Methanol is an important primary chemical product, used as a chemical feedstock for production of a range of important industrial chemicals, primarily acetic acid, formaldehyde, methyl methacrylate and methyl tertiary-butyl ether (MTBE). Methanol is also used directly as a fuel or fuel supplement. As fuel, methanol can be used to fire rapid-start utility peak-shaving combustion turbines; to substitute for or blend with gasoline to power vehicles; to be converted to gasoline via the ExxonMobil methanol-to-gasoline (MTG) process; or to be converted to dimethyl ether (DME) to power diesel engines.
Most methanol is made from syngas. Although the majority of methanol synthesis is based on natural gas as feedstock, coal-derived syngas is also used; coal/solid feedstocks are used to make 9% of the worldwide output of methanol (Gasification, Higman C., Van der Burgt M., 2003).

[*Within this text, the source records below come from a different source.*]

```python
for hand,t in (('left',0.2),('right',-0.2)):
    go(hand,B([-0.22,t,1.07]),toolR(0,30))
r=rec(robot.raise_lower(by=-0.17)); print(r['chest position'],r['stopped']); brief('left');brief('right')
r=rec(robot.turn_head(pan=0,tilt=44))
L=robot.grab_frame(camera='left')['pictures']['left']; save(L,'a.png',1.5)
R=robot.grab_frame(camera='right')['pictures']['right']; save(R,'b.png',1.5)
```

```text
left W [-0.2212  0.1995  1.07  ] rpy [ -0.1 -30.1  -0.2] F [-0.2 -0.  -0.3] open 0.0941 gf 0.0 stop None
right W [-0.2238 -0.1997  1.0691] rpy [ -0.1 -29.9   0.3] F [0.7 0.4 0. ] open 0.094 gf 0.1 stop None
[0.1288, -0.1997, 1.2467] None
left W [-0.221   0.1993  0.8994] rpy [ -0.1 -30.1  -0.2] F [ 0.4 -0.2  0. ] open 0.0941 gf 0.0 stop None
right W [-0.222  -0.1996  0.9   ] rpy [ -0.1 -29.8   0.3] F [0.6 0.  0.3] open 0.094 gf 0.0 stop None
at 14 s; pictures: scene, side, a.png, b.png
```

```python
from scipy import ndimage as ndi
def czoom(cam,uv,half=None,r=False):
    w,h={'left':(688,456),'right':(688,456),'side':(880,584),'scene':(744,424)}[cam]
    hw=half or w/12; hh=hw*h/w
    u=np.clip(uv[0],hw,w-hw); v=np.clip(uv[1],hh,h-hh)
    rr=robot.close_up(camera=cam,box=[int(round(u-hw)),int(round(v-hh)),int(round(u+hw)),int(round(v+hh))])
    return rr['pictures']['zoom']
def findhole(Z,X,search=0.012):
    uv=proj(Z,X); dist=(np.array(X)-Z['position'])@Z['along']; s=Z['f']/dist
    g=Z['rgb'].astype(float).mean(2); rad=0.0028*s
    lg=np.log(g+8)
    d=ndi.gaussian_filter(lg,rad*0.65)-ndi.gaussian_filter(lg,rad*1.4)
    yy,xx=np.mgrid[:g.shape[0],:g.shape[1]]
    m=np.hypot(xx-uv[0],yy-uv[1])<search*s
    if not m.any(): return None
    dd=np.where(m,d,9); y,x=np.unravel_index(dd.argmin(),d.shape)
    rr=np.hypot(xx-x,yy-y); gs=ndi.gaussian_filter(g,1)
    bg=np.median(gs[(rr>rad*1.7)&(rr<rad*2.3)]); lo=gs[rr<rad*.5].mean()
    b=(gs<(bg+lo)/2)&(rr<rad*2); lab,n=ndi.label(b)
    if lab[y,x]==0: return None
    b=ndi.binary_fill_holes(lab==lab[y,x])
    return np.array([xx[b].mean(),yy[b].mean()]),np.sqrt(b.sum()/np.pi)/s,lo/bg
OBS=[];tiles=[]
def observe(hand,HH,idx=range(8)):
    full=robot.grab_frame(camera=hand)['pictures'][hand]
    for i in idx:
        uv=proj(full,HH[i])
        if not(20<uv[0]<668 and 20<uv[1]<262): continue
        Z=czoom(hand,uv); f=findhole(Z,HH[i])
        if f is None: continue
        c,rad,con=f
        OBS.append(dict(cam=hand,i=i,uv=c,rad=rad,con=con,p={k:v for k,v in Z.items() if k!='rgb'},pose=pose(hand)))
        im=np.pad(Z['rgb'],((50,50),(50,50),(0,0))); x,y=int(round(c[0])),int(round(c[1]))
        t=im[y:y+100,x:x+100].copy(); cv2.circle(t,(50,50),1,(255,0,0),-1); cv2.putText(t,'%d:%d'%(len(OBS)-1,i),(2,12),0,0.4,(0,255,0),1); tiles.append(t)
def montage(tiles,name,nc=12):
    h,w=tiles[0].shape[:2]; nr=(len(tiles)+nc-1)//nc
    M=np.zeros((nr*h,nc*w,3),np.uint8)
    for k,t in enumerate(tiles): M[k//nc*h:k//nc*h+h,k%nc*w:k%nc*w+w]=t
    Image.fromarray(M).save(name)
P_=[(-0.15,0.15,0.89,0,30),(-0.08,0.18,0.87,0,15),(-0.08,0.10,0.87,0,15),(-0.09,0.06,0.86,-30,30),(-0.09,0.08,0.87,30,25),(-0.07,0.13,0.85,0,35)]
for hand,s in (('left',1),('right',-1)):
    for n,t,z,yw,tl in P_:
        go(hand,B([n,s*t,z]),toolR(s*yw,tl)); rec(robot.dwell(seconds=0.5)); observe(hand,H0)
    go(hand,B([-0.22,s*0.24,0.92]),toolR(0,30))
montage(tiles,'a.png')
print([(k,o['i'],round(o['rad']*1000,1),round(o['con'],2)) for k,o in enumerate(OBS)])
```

Catalytic conversion of hydrogen (H2) and carbon monoxide (CO) from coal-derived syngas into methanol can be done with conventional gas-phase processes, or with a liquid phase methanol (LPMEOH™) process developed by Air Products and Chemicals. The reactions of interest are:
|2 H2 + CO → CH3OH|
|CO2 + 3 H2 → CH3OH + H2O|
|CO + H2O → CO2 + H2|
All three reactions are highly exothermic. The conventional commercial gas-phase process carries out the conversion in fixed-bed reactors at high pressure. Depending on the catalyst supplier, the synthesis reaction is normally carried out at about 600 to 1,700 psig and 400 to 600°F. Substantial process gas recycle of H2 rich gas moderates the temperature rise across the adiabatic reactor. CO concentration at the reactor inlet is normally limited to about 10-to-15%, after dilution with recycled H2.
Catalyst systems used for methanol synthesis are typically mixtures of copper, zinc oxide, alumina and magnesia. Recent advances have also yielded a possible new catalyst composed of carbon, nitrogen, and platinum. This catalyst is based on an earlier catalyst created by Dr. Roy Periana of the Scripps Research Institute. This newer catalyst is a solid material that is suspended in sulfuric acid to aid in the catalysis. The material is easily recyclable as it can be filtered from the acid.
Of the three methanol synthesis reactions, the latter is the well-known water-gas-shift (WGS) reaction. Since the H2/CO ratio in syngas from today’s slagging gasifiers typically ranges from 0.3 to 1, extensive water gas shift is required to meet the stoichiometric H2/CO ratio of 2 for full conversion to methanol.
Examples of Technology and Plant:
Methanol production from syngas is a commercially demonstrated technology, using both natural gas and coal as feedstock. The current world-class methanol plants are typically in the order of 2,000 to 2,500 metric tons per day (t/d). Larger-scale (5,000 t/d) single train methanol process technologies are being offered. Major technology providers include:
From 2011 to 2014, nearly 11 GWth syngas capacity for methanol production started up at several new coal or lignite gasification-based plants in China.